April 12, 2006
The Today Show Keeps Matt Lauer
If you're like me, when Katie Couric announced she would be leaving the Today Show, there were a few days where you didn't eat, woke up in cold sweats, yelled at dogs, and prayed, above all else, that you wouldn't lose the rest of the team that, between live Amy Grant performances and specials on what-to-wear, occasionally reported news. Well, worry no longer, folks. Matt Lauer has agreed to a contract extension to keep him at the desk for at least another five years. Meaning five more spectacular years of "Where in the World is Matt Lauer?" and "I'm Going Bald So I'll Get a Buzzcut." Thank God. I'm not me without an hour of Lauer each morning.
Earlier last week, it was announced Meredith Vieiera would be taking over for Couric, opening a spot on The View for Star Jones to expand into. She's like a goldfish.
Previous Entries
Xmen: The Last Stand's Multiple Man Revealed

The newest picture from X-Men: The Last Stand gives us the first look at the mutant Multiple Man, who, as the picture implies, is able to replicate himself. Nothing too shocking has been done with the look of the character, but I have a feeling fans will be surprised by the content of this pivotal scene:
Multiple Man: Hey, Mystique! I'm gonna need this many guys to get up on that big ol' ass of yours!
Magneto: Shit!
End of film.
Peaceful Warrior Trailer
From the movie, based on the best-selling novel Way of the Peaceful Warrior, comes the trailer for Peaceful Warrior. And believe me, you're probably going to want to see this more than committing to either of the prior tasks. From what I could gather, the plot is as follows: After a career-ending motorcycle accident, a popular male gymnast, with the help of a 100-year-old Nick Nolte, learns that there's more to the world of competitive gymnastics than the partying, popularity, and success with women. There's also all the embarrassing, kind of gay parts, that you have to try to hide. Like wearing little spandex leotards and flipping around on mats with some other guys.
Mission: Impossible III Laugh Reel
Just when I was starting to think maybe I'd check out Mission: Impossible III, the makers have shown me a reason not to: a "laugh reel." While I'm sure the idea of a "laugh reel" sounded great while it was being extracted from Dick Clark's dying brain, seeing writer/director J.J. Abrams acting like someone from the Friars Club while Tom Cruise laughs like an idiot makes me realize that I'd never want to see anything either of the two have produced. Besides in ten years, when I'll want to see Cruise's kid being brought down from a clock tower, where he's been picking people off with a rifle for just under an hour.
The Zodiac Trailer
Since no one at all is getting sick of "psychological thrillers" (they're like horror but with less monsters and breasts, but more serial killers), they've gone ahead and made a trailer to promote another one. Zodiac tells the semi-true of the Zodiac Killer and a father and son who become obsessed with finding him. I'm convinced it will do for the psychological thriller genre what Sanford and Son did for the junk store dealer genre, in that they both have fathers and sons. Since the Zodiac Killer was known for his complex codes, I thought I'd try my hand at the same. It LoOkS TeRribLe!

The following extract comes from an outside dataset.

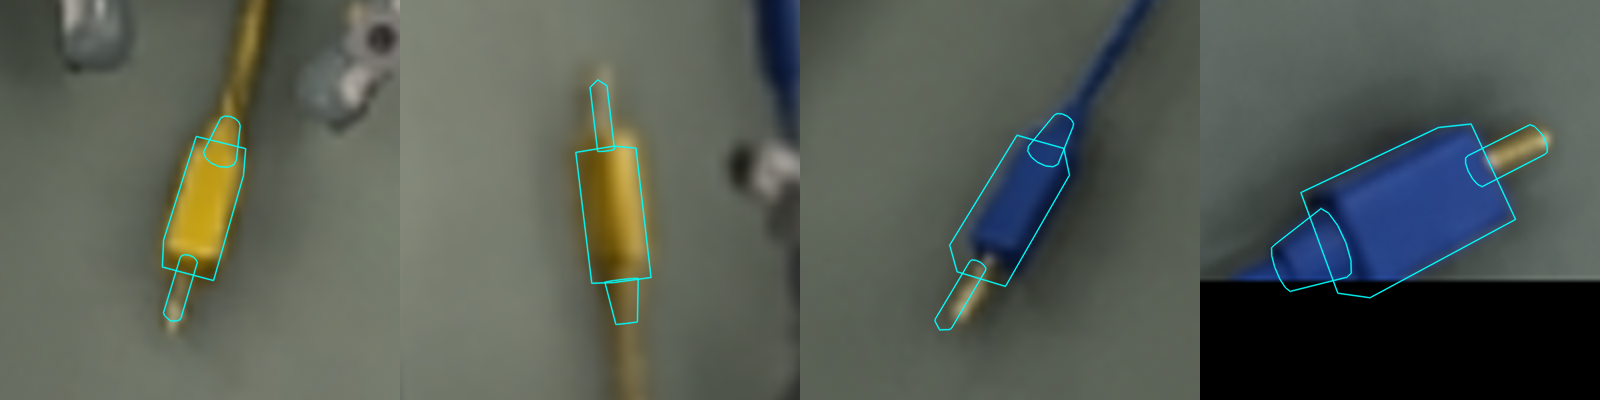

John Tucker Must Die Trailer
The popularity divining rod for kids, MySpace, has the trailer for the upcoming teen comedy John Tucker Must Die. The story is about three high school girls out to get revenge on the most popular guy in school for his infidelities, possibly even to the point of murder-- sort of a 9 to 5 for high schoolers. It looks like your standard teen comedy, except I'm a bit confused about how they portray John Tucker as "cool" by showing that he was able to wear a woman's thong to school. If wearing women's underwear were all it took to be cool in high school, I would have been double-cool! (I wore panties and a bra).